Avec de vrais morceaux de cynisme dedans.
   Ce qui fait la force de la série, c’est ce ton grinçant et cette critique constante, notamment emmenée par Stan. Parce que, là où Seth McFarlane est très fort (et on l’avait déjà remarqué avec Family Guy, que je trouve moins drôle que American Dad même si je n’ai pas vu assez d’épisodes pour vraiment la juger), c’est qu’il profite de tous ces épisodes pour balancer des critiques, qu’elles soient misogynes, racistes ou autres. Ce n’est jamais mesquin ni extrêmement méchant, mais toujours très drôle, beaucoup plus que chez Les Simpsons, que j’adore au demeurant. Désireux de créer un brûlot rigolard rentrant dans le lard du politiquement correct, les auteurs ne lésinent pas sur les thèmes abordés : les étrangers, les psychopathes, la religion, l’anorexie, la famille, les geeks, le jeu vidéo, les gays (« I’m a pilgrim in an unholy land !! »), les ados, les parents, la guerre, le communisme… Tout y passe.
    Par exemple, je pourrais vous citer cet épisode de la deuxième saison où Stan, apeuré par ses nouveaux voisins qu’il considère forcément comme des terroristes parce qu’ils sont iraniens, transforme son jardin en véritable camp de concentration pour les obliger à lui révéler leur prochaine attaque… Dans un autre épisode, où la famille est mutée en Arabie Saoudite, Francine prend un malin plaisir à danser à moitié nue sur la place du village, dans ce pays où la femme est un objet qui ne peut pas sortir sans son mari. Et pendant ce temps, Stan s’amuse à collectionner les femmes, évidemment.
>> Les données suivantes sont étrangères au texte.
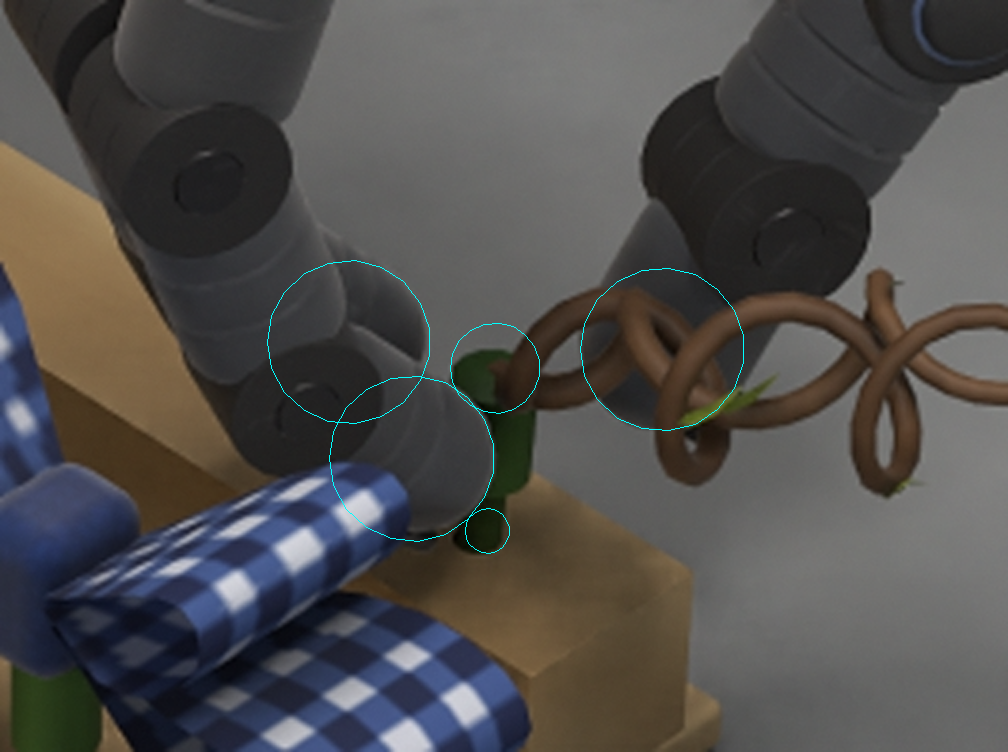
    En fait, la série joue à fond sur les clichés, Stan étant un véritable réservoir à préjugés. Donc, les français sont sales et vulgaires, les chrétiens sont attirés par le sexe (ils ont même fait faire un calendrier où Dieu pose à moitié nu), les démocrates sont tous des sales pacifistes dégoulinant, les jeunes ne sont tous que des pervers… Et surtout, tous les américains sont beaux et intelligents, souvenez-vous de ça. Ainsi, McFarlane et tous les auteurs distillent un humour vraiment intelligent, qui ose beaucoup plus de choses que les Simpsons (les fans de Groening accusent d’ailleurs McFarlane de plagiat, les séries des deux hommes étant relativement proches) mais sans aller vers un grand n’importe quoi comme chez South Park (qui ne m’a jamais fait marrer).
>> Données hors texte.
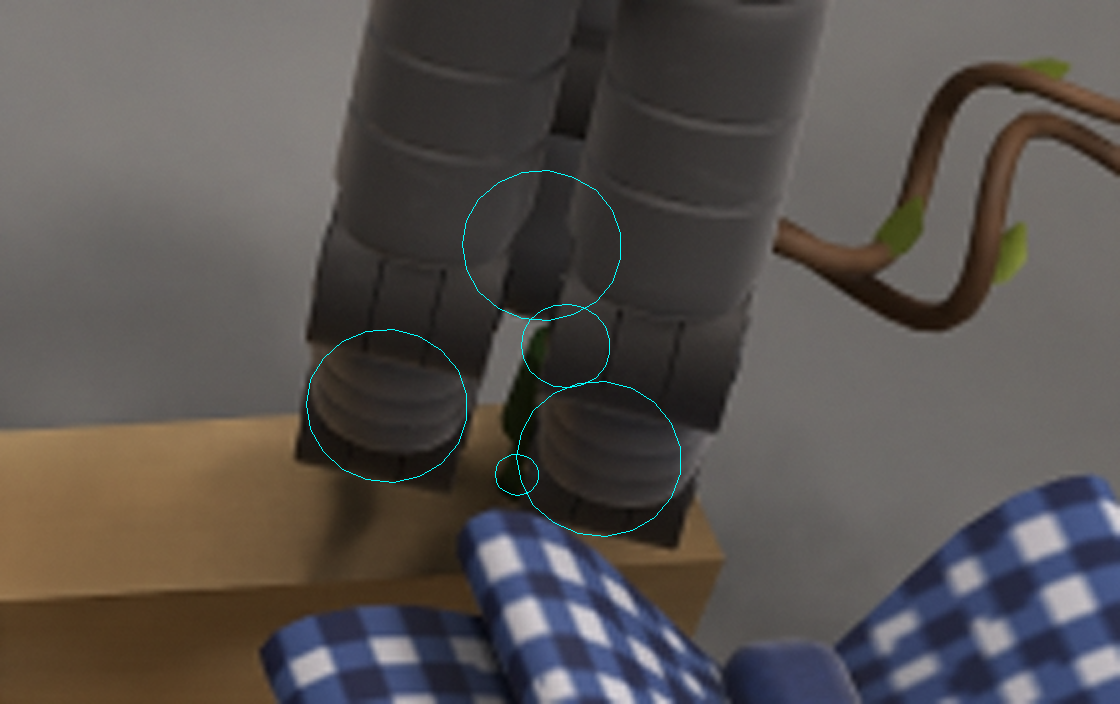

Le juste milieu, quoi. La perfection, si vous voulez.
   De plus, American Dad a su dès le départ se distinguer de sa série sœur cadette en jouant beaucoup plus sur le comique de situation et les différences d’opinions dans la famille, en donnant beaucoup plus d’importance aux personnages. La famille Smith est ainsi beaucoup plus intéressante que la famille Griffin ; les personnages sont beaucoup plus drôles, plus charismatiques, et ont des opinions très marquées. Ils sont également mieux dessinés : même si la patte de l’auteur est toujours très reconnaissable, il me semble plus inspiré pour American Dad, d’un point de vue graphique.
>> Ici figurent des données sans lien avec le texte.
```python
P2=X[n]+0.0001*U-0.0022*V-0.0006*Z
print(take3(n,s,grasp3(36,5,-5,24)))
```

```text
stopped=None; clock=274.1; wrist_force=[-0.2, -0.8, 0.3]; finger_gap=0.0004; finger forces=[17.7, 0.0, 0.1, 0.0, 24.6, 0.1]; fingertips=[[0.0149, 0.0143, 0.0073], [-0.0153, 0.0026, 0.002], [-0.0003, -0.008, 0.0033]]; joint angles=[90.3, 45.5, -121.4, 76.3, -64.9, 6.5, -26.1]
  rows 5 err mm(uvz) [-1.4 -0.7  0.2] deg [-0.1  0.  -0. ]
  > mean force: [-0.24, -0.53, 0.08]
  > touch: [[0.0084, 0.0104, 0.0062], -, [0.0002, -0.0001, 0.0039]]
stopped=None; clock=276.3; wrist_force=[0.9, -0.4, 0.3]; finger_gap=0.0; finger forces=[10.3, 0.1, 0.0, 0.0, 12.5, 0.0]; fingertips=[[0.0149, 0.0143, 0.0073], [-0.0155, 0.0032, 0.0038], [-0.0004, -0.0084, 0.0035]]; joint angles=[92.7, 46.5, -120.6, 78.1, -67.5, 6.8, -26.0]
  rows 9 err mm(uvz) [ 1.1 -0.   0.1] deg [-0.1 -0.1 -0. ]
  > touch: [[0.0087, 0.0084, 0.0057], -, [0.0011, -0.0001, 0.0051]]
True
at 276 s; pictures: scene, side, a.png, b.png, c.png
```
    Par contre, on a encore d’innombrables références à la pop culture, comme c’est le cas pour Family Guy. Les héros sont donc constamment en train de citer des personnalités connues, ou de les faire participer directement à l’action, comme le season finale de la première saison mettant en scène George Clooney, ou cet épisode de la deuxième saison où Roger se fait passer pour Kevin Bacon… A cela, il faut bien évidemment ajouter les répliques cinglantes envoyées directement à la tronche des politiques et des gouvernements, américains ou non (« You mean a good routine like 200 years of democracy, or a bad routine like unicef ? »).
    Donc, pour résumer, et pour reprendre la première phrase de cette chronique, American Dad est un petit bijou. Et même beaucoup plus. Elle a des personnages charismatiques et possédant cette point de débilité plus ou moins marquée qui me fait marrer. Un humour pince-sans-rire, parfois même british, qui se renouvelle sans cesse et ne s’encroûte jamais. Des intrigues fortes et intelligentes, qui ne sont pas qu’une suite de gags. Des références constantes à différents pans de la société, qui s’amusent tendrement avec le politiquement correct. Et surtout, un nain dans un airbag. Avec tout cela, comment voulez-vous qu’American Dad ne soit pas une authentique merveille ?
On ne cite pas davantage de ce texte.